Yanagi Katherine S, Lehrbach Nicolas
Basic Sciences Division, Fred Hutch Cancer Center, Seattle, Washington, United States.
MicroPubl Biol. 2024 May 29;2024. doi: 10.17912/micropub.biology.001230. eCollection 2024.
Transgenic animals are an invaluable tool in model organism genetics. The ease of modifying the genome through high-copy integration of transgenes facilitates the investigation of diverse and fundamental biological processes. However, generation of new multicopy integrated transgenes is limited by the time and labor cost.

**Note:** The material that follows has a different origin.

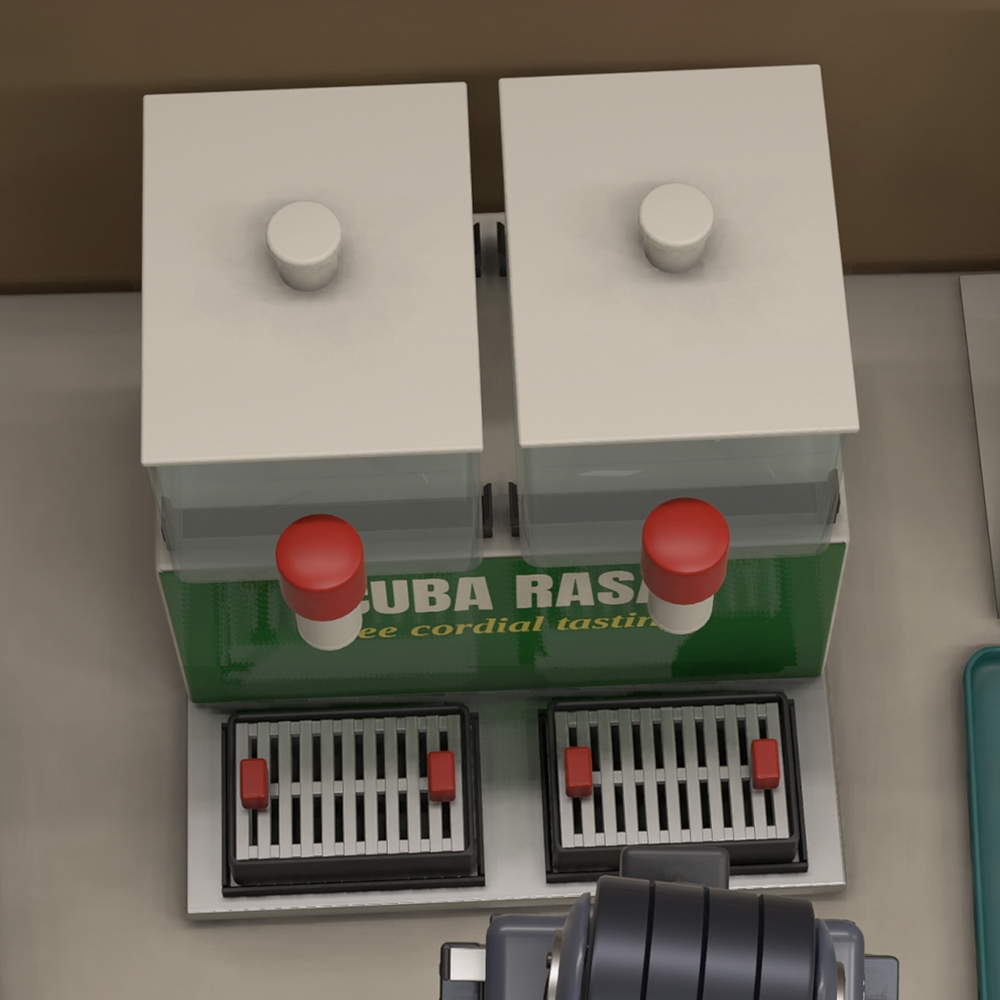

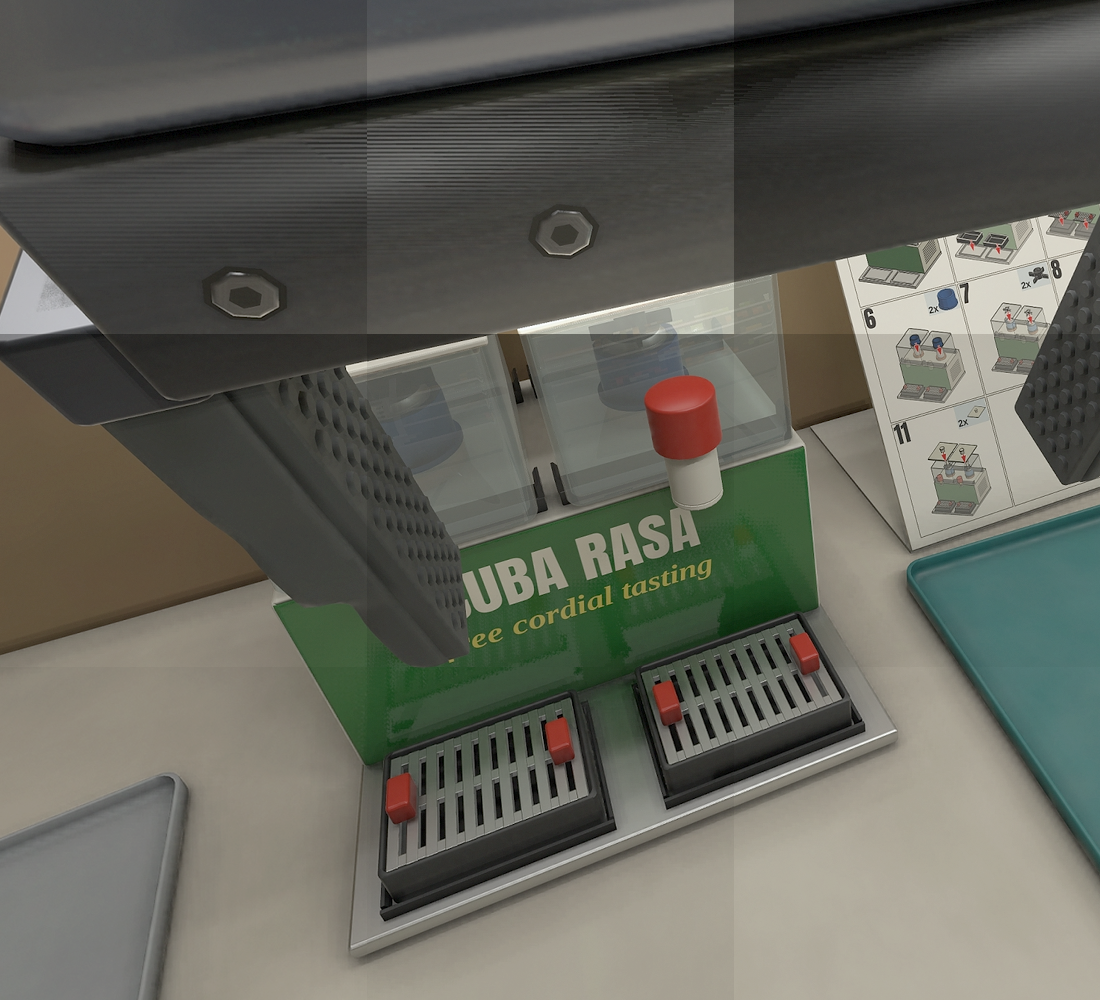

Further, many transgenes are integrated using non-specific DNA damaging agents. These DNA damaging agents cause unwanted mutations during the integration process and may have deleterious effects. A recently described method for CRISPR/Cas9-based integration of multicopy transgenes at safe harbor loci using Fluorescent Landmark Interference (FLInt) greatly increases the efficiency of multicopy transgene integration and mitigates issues related to off-target mutagenesis during integration. rescue is a simple and widely used phenotypic marker in transgenesis and genome engineering. To streamline generation of multicopy transgenes via FLInt, we have generated a set of strains suitable for FLInt-mediated integration of transgenes using rescue of the mutant phenotype to select transgenic animals. We demonstrate the utility of this approach and outline a protocol that uses rescue as a selection marker for streamlined integration of multicopy transgenes at safe harbor loci.

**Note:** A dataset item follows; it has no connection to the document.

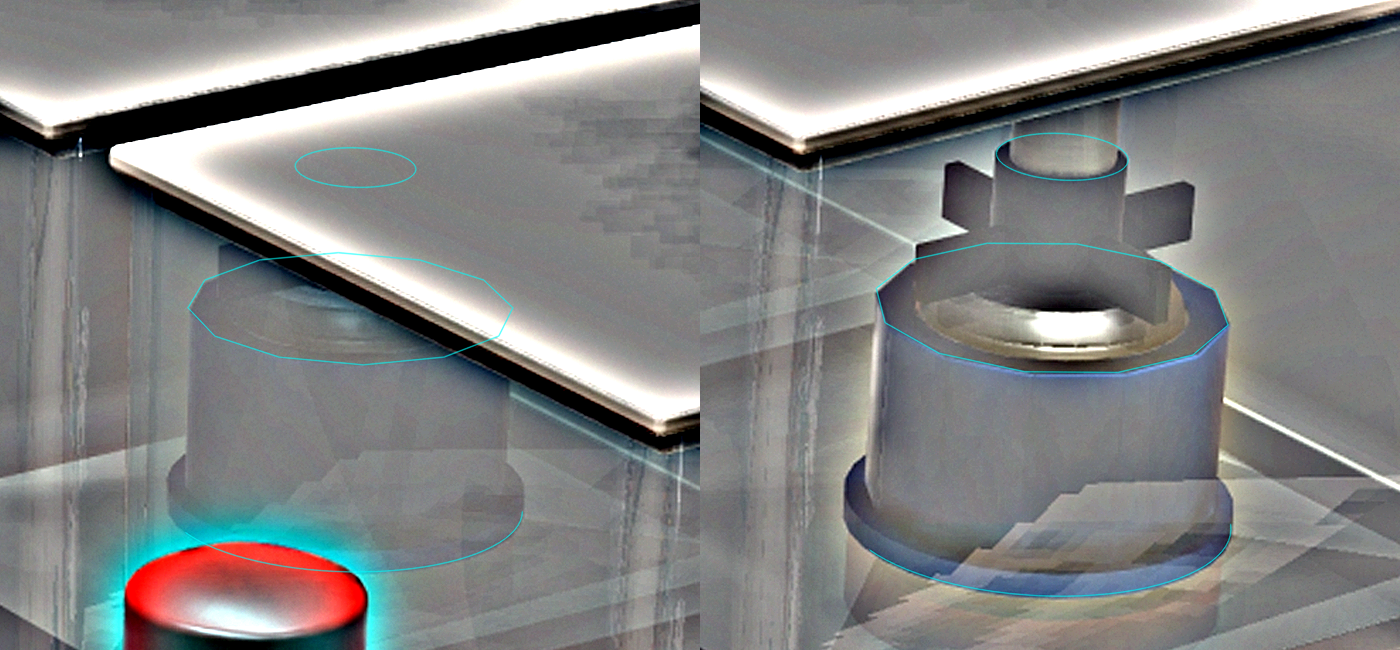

转基因动物是模式生物遗传学中一种非常有价值的工具。通过转基因的高拷贝整合来修饰基因组的便利性,有助于对各种基本生物学过程进行研究。然而,新的多拷贝整合转基因的产生受到时间和劳动力成本的限制。此外,许多转基因是使用非特异性DNA损伤剂进行整合的。这些DNA损伤剂在整合过程中会导致不必要的突变,并且可能产生有害影响。最近描述的一种基于CRISPR/Cas9的方法,利用荧光标记干扰(FLInt)在安全位点整合多拷贝转基因,极大地提高了多拷贝转基因整合的效率,并减轻了整合过程中与脱靶诱变相关的问题。拯救是转基因和基因组工程中一种简单且广泛使用的表型标记。为了简化通过FLInt产生多拷贝转基因的过程,我们已经生成了一组菌株,这些菌株适合于利用突变体表型的拯救来选择转基因动物,从而通过FLInt介导转基因的整合。我们展示了这种方法的实用性,并概述了一种方案,该方案使用拯救作为选择标记,用于在安全位点简化多拷贝转基因的整合。